Anybody knows under which brand-name I could get heptane in Canada ? I live in the Montreal area and Bestine is not distributed here .
Thanks
Hello I have been working with 3D printing at Shapeways and I also use the FUD (Frosted Ultra Detailed material) and fine it the best for the scale I'm in. I do "Z" scale 1:220 The FUD material Does show better details when printing and I think that the home version printer seem not to do the greatest in detailing. the cost is by volume of material used so the bigger the model the more the cost. Then there are some size rules for support wires for the material used and Fud again can be used for smaller support wires. Cleaning the wax and oil use for support and cleaning. I fine that bestine is the best along with Dawn dish soap and hot water to remove wax in tight places. No spaces on the model should be completely inclosed because the wax will remain inside. all inclosed spaces must have a excape hole . But the best thing in the process is doing the 3D drawing then is having it printed then the real model in your hand! really amazing!
https://www.shapeways.com/shops/walts-trainz-and-things-z?sort=newest
I wanted to somehow scratchbuild a specific turn of the century brick roundhouse. I thought that buying brickface styrene and assembling would be beyond my skills, so from photos of the prototype, I built the walls in Sketchup. However, there's no way I can take the time (is it even possible) to build the brick detail in Sketchup brick by brick. However, there's a perfect old brick texture that can be added via Sketchup's paint bucket. I suspect however, trying to get fine brick detail would be beyond Shapeways capabilities. I may send a small wall section to them as a test, but does anyone have any thoughts on how I might best do this?
Thanks
You did not mention using a home 3D printer. While there is a large up front cost, currently around $200 to $1000 depending on the size of the printer, the cost of printed parts is much lower.
I printed a 9" long bridge for my layout which used less than 50 cents worth of plastic.
For Mac users there is Turbocad Mac which works with 3D printers. I use a Makerbot printer and extrude ABS, which comes in various colors. It can print objects with holes. Orientation of your printed design determines what can be printed.
This is perfect start for trains in the field of 3d printing. http://www.playboxhd.org I hope that turns into reality soon.

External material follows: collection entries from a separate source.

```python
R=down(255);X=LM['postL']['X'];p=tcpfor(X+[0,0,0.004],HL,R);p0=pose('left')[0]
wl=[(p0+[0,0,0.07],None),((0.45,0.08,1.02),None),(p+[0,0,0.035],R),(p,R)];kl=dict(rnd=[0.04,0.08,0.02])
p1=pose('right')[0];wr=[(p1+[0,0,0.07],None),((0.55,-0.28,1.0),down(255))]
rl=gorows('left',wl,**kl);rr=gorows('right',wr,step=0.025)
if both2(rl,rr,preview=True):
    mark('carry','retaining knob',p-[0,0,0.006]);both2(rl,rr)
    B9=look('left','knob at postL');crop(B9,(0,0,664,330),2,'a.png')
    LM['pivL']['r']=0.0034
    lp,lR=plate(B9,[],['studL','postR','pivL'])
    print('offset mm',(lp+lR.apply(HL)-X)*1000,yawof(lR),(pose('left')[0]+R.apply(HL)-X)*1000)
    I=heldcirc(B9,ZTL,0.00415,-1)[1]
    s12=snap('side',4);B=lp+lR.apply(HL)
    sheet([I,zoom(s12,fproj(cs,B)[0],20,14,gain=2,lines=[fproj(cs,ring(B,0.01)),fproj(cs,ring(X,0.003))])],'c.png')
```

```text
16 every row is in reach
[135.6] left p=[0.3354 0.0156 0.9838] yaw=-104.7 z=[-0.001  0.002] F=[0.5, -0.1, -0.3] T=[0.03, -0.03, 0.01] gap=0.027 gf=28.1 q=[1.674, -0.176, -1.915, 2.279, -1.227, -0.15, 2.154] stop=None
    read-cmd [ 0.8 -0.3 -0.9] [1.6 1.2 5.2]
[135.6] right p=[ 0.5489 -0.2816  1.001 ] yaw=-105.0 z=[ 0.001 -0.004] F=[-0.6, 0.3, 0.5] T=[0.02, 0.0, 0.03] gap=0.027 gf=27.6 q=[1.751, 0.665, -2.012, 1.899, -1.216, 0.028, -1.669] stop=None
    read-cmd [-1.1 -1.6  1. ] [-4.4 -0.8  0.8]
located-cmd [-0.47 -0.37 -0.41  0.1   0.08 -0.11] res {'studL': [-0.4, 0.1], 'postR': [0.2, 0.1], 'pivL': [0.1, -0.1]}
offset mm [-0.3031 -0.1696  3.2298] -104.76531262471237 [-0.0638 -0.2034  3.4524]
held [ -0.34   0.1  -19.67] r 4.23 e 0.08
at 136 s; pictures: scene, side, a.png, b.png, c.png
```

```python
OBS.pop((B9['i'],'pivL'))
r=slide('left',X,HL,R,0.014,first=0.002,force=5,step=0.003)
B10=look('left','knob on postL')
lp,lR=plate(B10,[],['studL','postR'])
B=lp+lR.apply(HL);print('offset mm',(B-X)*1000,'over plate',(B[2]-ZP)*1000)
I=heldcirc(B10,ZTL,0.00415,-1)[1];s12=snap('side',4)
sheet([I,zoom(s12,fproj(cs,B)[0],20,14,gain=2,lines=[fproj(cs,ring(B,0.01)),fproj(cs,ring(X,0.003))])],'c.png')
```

I have several models available through Shapeways. I to have experienced all the printing follies Alex mentioned. When the price of printing comes down, I expect more will use the service. I the mean time you have an opportunity to invest in models not available through the usual sources.
A good general overview. Shapeways FUD is excellent but VERY expensive. Where it shines is for making parts to use as masters for casting (which is what I am using it for). WSF is certainly cheaper but the detail is nowhere near as crisp as FUD and it is porous. You need to seal it if you want to paint it or use as a master for RTV silicone molds. If you go to the Shapeways blog and YouTube, you can search for posts/videos on how to seal it.
SketchUp and Shapeways have been a boon. I've been challenged and frustrated but it's been fun learning how to deal with the idiosyncrasies of each. And since I model a niche prototype (rapid transit), 3-D printing and CAD are the way to go.
More in-depth articles about these subjects, please.